A high-energy neutrino detected by an underwater observatory in February 2025 may provide the first real evidence supporting one of Stephen Hawking’s most famous black hole theories. The KM3NeT collaboration, a network of deep-sea detectors located off the coasts of France, Italy, and Greece, registered a 100 PeV neutrino, an incredibly energetic particle that has left physicists searching for an explanation.
A new study, published on arXiv in February 2025, proposes that this neutrino may have been produced by an exploding primordial black hole, a concept Hawking first theorized five decades ago. If confirmed, this could revolutionize our understanding of black holes, dark matter, and the origins of the universe.
The research, currently under review, suggests that the neutrino could be a signature of Hawking radiation, a process in which black holes slowly lose energy over time.
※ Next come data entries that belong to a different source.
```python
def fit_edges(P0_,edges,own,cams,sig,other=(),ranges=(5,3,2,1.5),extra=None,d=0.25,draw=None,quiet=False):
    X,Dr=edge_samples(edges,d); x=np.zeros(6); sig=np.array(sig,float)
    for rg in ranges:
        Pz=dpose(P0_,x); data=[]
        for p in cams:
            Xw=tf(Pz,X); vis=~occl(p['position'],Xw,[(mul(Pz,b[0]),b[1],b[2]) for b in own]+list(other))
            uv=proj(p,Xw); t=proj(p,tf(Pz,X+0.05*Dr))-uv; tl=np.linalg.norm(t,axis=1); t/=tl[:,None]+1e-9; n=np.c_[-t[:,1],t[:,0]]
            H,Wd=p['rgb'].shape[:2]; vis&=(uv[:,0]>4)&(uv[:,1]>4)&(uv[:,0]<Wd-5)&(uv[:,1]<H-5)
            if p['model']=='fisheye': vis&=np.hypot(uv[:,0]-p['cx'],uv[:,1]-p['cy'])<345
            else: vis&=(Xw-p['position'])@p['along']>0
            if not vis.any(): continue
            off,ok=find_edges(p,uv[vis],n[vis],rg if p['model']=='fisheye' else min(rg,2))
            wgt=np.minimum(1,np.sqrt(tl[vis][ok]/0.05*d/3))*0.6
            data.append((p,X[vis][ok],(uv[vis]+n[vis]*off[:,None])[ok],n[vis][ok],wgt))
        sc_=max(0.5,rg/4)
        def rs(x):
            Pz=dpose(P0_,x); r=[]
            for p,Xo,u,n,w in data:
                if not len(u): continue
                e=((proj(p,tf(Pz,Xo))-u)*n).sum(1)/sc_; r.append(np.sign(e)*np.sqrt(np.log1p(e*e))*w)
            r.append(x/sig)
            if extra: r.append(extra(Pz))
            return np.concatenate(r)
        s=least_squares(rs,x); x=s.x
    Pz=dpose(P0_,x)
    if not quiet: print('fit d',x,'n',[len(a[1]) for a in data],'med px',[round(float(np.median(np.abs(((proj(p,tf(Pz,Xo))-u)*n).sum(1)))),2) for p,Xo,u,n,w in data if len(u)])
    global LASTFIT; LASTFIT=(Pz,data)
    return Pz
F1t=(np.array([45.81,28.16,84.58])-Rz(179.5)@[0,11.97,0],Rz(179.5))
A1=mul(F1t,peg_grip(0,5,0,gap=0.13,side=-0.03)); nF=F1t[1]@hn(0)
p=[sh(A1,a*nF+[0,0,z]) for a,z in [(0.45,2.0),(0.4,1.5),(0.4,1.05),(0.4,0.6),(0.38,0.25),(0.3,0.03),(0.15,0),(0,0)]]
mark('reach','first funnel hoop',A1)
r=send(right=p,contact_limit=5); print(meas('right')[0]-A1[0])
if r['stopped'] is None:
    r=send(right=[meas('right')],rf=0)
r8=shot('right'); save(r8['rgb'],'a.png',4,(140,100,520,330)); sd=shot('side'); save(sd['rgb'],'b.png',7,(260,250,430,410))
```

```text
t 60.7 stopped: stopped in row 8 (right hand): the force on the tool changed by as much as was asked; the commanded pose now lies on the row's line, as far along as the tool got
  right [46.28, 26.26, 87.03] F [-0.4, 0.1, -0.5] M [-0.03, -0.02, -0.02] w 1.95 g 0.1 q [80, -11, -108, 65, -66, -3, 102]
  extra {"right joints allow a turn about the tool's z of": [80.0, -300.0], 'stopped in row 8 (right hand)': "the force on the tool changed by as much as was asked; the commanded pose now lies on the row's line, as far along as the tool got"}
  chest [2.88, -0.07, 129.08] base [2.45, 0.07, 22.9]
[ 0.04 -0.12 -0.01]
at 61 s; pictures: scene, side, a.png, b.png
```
This supports Hawking’s idea that small black holes from the Big Bang could still exist today and eventually “evaporate” in a burst of high-energy particles.
Hawking Radiation and the Mystery of Primordial Black Holes
In the 1970s, Stephen Hawking proposed that black holes are not completely black but instead emit a faint stream of energy due to quantum effects at their event horizons. Over billions of years, this Hawking radiation should cause black holes to shrink and eventually disappear. However, no direct evidence for this process has ever been observed—until now.
The neutrino detected by KM3NeT is far more energetic than anything produced by human-made particle accelerators, raising the question: What could create such a powerful particle?
The new study suggests that it could have come from a primordial black hole, a theoretical type of black hole formed during the chaotic conditions of the early universe. These black holes, much smaller than those formed by collapsing stars, would have gradually shrunk over time until they exploded in a burst of radiation and high-energy particles—exactly the kind of event that could explain the detected neutrino.
However, there’s a problem: a primordial black hole of this size—about 22,000 pounds (10,000 kg), the weight of two elephants—should not have survived since the Big Bang. The new study introduces a possible solution, suggesting that an unknown quantum mechanism, called “memory burden,” could slow down black hole evaporation, allowing them to survive for billions of years before exploding.
Could Primordial Black Holes Explain Dark Matter?
Primordial black holes have long been considered a potential candidate for dark matter, the mysterious invisible substance that makes up about 85% of the universe’s total mass. If these ancient black holes still exist and are evaporating as predicted, then we should expect more high-energy neutrinos to be detected in the coming years.
The researchers calculated that if primordial black holes truly account for dark matter, then KM3NeT and other neutrino detectors like IceCube in Antarctica should observe similar high-energy events at least once every few years.
If another neutrino of this type is detected soon, it could mean a major breakthrough in both astrophysics and cosmology—potentially proving the existence of Hawking radiation, primordial black holes, and their role in the universe’s evolution.